Le 12 décembre 2020 à Paris, des manifestants défilaient contre la loi sécurité globale, et particulièrement contre son article visant à interdire de filmer les membres des forces de l’ordre. Or, c’est notamment de telles images montrant l’intervention de policiers qui ont permis à la justice de faire la lumière sur la violente interpellation de Valentin B., qui participait à la manifestation et en prenait des photos.

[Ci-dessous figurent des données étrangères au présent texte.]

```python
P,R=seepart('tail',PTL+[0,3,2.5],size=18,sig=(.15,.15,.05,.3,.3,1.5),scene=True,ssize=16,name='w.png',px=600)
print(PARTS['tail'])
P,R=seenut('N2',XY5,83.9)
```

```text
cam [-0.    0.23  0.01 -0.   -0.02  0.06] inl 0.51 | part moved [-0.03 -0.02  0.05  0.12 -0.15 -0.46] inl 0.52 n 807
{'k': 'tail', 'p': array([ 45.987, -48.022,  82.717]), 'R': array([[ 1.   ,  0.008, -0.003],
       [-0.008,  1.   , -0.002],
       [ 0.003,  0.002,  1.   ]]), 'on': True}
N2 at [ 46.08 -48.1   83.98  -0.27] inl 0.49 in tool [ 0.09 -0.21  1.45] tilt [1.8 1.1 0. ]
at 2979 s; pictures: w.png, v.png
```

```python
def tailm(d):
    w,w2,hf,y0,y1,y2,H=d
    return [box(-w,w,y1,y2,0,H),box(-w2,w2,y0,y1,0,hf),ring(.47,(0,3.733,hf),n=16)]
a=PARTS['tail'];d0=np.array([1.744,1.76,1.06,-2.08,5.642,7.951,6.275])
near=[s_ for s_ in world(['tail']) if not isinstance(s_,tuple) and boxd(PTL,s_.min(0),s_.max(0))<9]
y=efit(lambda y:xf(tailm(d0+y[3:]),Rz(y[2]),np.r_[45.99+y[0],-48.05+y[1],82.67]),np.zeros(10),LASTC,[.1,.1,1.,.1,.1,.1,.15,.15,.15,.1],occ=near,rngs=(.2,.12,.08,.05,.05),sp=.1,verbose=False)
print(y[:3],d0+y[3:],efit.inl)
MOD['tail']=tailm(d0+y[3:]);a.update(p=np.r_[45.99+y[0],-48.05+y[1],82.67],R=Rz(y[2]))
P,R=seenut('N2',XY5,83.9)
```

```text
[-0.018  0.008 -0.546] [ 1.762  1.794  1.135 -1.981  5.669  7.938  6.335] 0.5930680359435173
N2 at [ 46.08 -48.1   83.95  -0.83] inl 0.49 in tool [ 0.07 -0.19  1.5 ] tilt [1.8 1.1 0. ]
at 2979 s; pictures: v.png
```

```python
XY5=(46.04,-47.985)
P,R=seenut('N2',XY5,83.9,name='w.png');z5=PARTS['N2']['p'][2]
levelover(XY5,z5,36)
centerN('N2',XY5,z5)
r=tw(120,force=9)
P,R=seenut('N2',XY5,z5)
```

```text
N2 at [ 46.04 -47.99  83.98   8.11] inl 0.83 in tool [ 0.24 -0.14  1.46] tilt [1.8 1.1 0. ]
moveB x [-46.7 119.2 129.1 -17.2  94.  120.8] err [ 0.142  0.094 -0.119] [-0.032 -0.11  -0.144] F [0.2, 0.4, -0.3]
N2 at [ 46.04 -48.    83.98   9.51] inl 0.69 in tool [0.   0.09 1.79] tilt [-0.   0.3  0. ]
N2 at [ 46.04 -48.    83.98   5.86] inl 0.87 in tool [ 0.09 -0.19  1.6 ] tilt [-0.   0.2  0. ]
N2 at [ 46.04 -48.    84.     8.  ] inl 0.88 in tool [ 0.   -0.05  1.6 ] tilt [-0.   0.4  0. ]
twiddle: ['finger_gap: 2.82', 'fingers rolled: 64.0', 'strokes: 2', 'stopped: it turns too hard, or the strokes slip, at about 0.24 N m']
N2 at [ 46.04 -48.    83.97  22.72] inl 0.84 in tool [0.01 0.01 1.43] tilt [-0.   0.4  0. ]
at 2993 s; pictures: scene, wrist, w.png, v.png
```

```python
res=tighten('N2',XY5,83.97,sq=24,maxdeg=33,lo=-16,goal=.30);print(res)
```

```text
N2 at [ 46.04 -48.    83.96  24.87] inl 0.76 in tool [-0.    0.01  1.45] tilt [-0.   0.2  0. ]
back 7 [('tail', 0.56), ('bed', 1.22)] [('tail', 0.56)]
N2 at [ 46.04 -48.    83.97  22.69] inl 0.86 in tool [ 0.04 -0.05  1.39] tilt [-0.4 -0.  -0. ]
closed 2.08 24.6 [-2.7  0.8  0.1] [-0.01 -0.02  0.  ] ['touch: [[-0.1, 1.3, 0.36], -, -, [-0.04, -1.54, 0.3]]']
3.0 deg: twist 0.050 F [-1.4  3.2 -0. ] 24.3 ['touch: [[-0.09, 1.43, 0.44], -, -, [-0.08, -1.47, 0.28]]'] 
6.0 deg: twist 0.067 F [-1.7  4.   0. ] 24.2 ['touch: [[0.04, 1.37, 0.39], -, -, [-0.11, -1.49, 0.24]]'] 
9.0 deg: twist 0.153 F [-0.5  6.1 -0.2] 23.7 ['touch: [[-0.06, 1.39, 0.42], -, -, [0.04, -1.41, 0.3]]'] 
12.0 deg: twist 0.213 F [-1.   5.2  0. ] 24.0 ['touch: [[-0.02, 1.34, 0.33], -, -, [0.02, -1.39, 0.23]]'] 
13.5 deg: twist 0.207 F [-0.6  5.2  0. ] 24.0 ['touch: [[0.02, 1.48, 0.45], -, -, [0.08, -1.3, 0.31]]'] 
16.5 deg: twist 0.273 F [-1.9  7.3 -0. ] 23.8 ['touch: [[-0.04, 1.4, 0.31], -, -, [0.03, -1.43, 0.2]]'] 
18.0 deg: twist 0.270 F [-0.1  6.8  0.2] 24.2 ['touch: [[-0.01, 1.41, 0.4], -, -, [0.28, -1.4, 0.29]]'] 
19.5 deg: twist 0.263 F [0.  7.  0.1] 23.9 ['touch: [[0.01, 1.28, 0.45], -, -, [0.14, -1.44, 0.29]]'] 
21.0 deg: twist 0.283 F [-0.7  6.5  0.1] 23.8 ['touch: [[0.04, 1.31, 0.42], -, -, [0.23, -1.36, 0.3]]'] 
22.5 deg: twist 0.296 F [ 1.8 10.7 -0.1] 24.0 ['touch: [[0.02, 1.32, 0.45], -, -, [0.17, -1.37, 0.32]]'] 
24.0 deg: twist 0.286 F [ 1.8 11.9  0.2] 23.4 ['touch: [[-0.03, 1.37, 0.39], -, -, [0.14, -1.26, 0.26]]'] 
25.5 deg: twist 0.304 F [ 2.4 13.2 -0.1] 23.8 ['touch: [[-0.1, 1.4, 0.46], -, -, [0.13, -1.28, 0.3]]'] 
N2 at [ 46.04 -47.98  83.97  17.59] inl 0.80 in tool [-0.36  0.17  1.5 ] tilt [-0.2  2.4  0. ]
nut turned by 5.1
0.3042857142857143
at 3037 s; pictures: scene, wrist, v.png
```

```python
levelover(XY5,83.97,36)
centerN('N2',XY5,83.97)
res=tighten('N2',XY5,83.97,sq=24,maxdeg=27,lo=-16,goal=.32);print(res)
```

Déployés ce jour-là au sein de la brigade de répression de l’action violente motorisée (Brav-M), le gardien de la paix Maxime Cartier et le major Lionel Corrette ont été reconnus coupables mercredi 19 février, par le tribunal correctionnel de Paris, de violences ayant entraîné une interruption temporaire de travail inférieure à huit jours, commises avec arme et par personne dépositaire de l’autorité publique. S’ils ont obtenu la non-inscription de la peine dans leur casier judiciaire, les deux agents sont condamnés à six mois de prison avec sursis – contre quatre requis par le parquet – et six mois d’interdiction de port d’arme.
«Décision rare»
Les policiers ont fait appel de cette décision, indique leur avocate, Me Anne-Laure Compoint. Lors de l’audience du 13 janvier, la défense avait fait valoir que les coups de matraque du gardien de la paix étaient «réglementaires», et que le tribunal n’avait «rien» concernant le major, qui a ordonné l’interpellation de Valentin B. mais n’y a ensuite pas pris part.
«La condamnation de policiers pour des violences volontaires en maintien de l’ordre est une décision suffisamment rare pour être soulignée, déclare de son côté Aïnoha Pascual, avocate de la victime. Ce qui est d’autant plus remarquable, c’est que le tribunal est allé au-delà des réquisitions du ministère public, qui étaient très mesurées. C’est un signal fort envoyé aux personnes qui font l’objet d’interpellations et de violences en manifestation au cours de ces interpellations.»
Deux policiers non identifiés
Au cours de la manifestation de 2020, entre charges policières et mouvements de foule, Valentin B., qui documente le mouvement social, perd son enregistreur sonore. En allant le récupérer par terre sur la chaussée, il se retrouve face à une Brav-M composée de policiers de la 21e compagnie d’intervention, sorte de CRS de la préfecture de police de Paris. Le jeune homme ressort de son interpellation avec plusieurs hématomes et une plaie suturable au nez. Il est placé en garde à vue. Cinq policiers (dont les deux finalement jugés) lui reprochent de les avoir outragés et de s’être rebellé. Mais Valentin B. est relaxé lors de son procès : les vidéos que lui et son avocat ont rassemblées démentent la version des fonctionnaires.
Ces images nourrissent aussi sa plainte contre les agents, et sont versées à l’enquête de l’Inspection générale de la police nationale (IGPN). On y voit Valentin B., au sol et les mains en l’air pour préserver son appareil photo et son enregistreur, être frappé par plusieurs agents. Deux fonctionnaires commettant visiblement des violences contre Valentin B. n’ont toutefois pas été identifiés.